Date of Award
Master of Arts
Lawrence L. Durisch
Josh E. Kolus, Charles E. Patterson, Jr., Dewey H. Staller
At the end of 1967, the Chinese government promulgated an administrative decree on delegation of authority, and established the Personnel Bureau directly under the Executive Yuan. These two occurrences, from the administration point of view, are milestones in the renovation of the Chinese Republic in modern history..
The aim of these actions is to improve the conduct of government and inspire efficiency in government personnel--problems encountered in government. Progress involves the analysis of theories of public administration as well as the practical problems presently existing in the government. The scope of this thesis does not permit consideration of the problems of the government and government personnel in their entirely.
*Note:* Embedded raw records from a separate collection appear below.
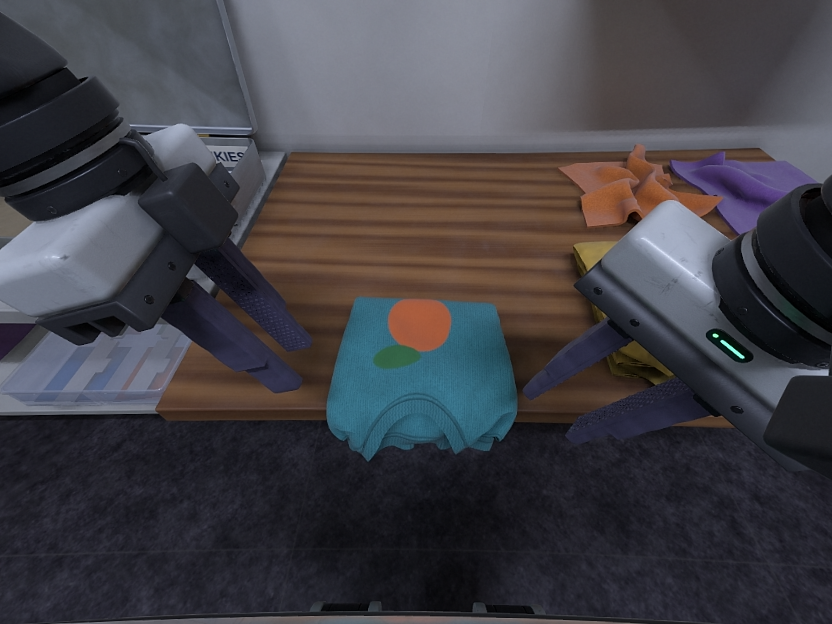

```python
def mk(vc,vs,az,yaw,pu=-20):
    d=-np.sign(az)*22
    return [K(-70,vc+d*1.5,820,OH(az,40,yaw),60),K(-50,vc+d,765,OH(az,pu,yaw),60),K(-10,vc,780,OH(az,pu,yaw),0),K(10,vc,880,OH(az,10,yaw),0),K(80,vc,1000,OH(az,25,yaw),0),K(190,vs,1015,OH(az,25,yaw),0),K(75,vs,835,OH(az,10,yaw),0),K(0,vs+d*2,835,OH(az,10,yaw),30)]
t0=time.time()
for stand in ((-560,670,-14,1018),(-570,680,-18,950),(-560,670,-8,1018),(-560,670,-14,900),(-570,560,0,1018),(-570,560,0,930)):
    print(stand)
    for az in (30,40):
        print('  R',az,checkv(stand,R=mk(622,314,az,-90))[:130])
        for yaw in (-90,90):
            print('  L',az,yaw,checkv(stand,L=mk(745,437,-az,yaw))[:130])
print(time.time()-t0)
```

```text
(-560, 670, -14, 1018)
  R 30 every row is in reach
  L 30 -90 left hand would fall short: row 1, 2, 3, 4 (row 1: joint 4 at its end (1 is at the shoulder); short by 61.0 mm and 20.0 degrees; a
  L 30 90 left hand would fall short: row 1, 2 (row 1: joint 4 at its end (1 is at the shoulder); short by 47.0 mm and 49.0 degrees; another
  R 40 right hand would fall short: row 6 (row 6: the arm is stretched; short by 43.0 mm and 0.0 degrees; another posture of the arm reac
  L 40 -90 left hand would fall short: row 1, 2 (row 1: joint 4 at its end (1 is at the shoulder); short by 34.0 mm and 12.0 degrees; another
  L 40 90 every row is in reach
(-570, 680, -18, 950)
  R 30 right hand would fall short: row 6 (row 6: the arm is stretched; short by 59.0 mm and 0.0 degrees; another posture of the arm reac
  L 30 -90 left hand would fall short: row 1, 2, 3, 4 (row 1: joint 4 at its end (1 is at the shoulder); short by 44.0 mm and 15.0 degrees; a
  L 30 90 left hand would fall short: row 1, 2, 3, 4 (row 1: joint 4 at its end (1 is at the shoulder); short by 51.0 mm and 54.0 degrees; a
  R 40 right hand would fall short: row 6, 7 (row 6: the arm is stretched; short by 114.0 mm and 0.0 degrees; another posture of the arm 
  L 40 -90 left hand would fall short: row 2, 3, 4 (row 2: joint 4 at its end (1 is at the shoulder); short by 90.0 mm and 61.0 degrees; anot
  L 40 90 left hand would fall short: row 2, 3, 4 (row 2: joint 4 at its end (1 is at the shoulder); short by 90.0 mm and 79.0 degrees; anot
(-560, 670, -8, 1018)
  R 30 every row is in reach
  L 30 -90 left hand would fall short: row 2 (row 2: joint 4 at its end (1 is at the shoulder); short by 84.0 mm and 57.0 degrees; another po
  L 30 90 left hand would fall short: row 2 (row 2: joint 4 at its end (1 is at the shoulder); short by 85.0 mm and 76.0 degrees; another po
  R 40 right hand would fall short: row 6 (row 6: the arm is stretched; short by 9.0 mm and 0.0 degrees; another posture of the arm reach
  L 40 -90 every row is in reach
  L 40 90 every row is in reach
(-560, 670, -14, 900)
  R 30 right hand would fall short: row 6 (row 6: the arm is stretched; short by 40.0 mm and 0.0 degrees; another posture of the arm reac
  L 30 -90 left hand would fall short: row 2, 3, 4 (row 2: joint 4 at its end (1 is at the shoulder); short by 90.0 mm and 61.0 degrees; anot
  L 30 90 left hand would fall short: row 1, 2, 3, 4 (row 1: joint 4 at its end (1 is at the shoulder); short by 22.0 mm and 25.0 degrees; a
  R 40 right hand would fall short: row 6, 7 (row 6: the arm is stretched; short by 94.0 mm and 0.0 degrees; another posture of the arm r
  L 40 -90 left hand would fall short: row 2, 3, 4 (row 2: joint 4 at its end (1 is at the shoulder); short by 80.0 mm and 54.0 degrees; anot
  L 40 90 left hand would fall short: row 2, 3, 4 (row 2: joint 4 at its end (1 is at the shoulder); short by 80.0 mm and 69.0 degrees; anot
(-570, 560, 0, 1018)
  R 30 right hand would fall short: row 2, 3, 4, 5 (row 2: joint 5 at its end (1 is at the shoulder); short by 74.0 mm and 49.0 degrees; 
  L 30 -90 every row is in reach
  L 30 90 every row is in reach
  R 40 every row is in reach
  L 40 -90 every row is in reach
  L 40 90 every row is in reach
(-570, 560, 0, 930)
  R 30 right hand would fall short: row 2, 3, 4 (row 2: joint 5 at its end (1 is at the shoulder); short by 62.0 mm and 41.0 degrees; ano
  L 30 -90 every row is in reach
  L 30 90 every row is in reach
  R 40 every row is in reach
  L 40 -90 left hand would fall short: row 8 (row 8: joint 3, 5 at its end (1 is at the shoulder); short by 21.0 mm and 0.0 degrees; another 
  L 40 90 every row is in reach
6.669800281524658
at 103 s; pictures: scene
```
The main descriptions are concentrated on the following:
A. The problems encountered: the background and cause of the existing personnel administrative system in the government, and how to affect to the field of personnel problems.
B. The concrete content of the major change in the personnel organization in 1967, and how these actions might dispel the difficulties in the Chinese bureaucracy.
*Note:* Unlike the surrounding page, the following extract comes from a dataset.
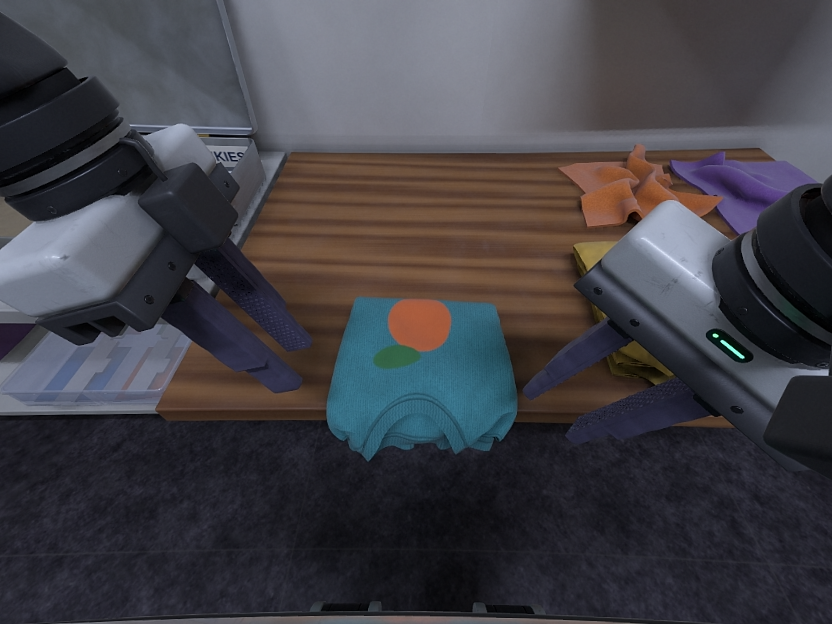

The study is based on the assumption that Chinese governmental organization forms and practices could be compared with the practices of the Western nations and with the prescriptions and descriptions of leading textbooks and monographs. Certain differences in the Chinese system might then profitably be redressed to conform to the Western model. Consequently, the study first compares practices with the model. Certain of the descriptions of the Chinese practices and mode of organization are based upon my own translation of Chinese studies, reports, and documents. Extensive use was also made of data obtained in a 1963 sample survey of the Chinese bureaucracy conducted by Professor Chang for the Chinese Association of Personnel Administration.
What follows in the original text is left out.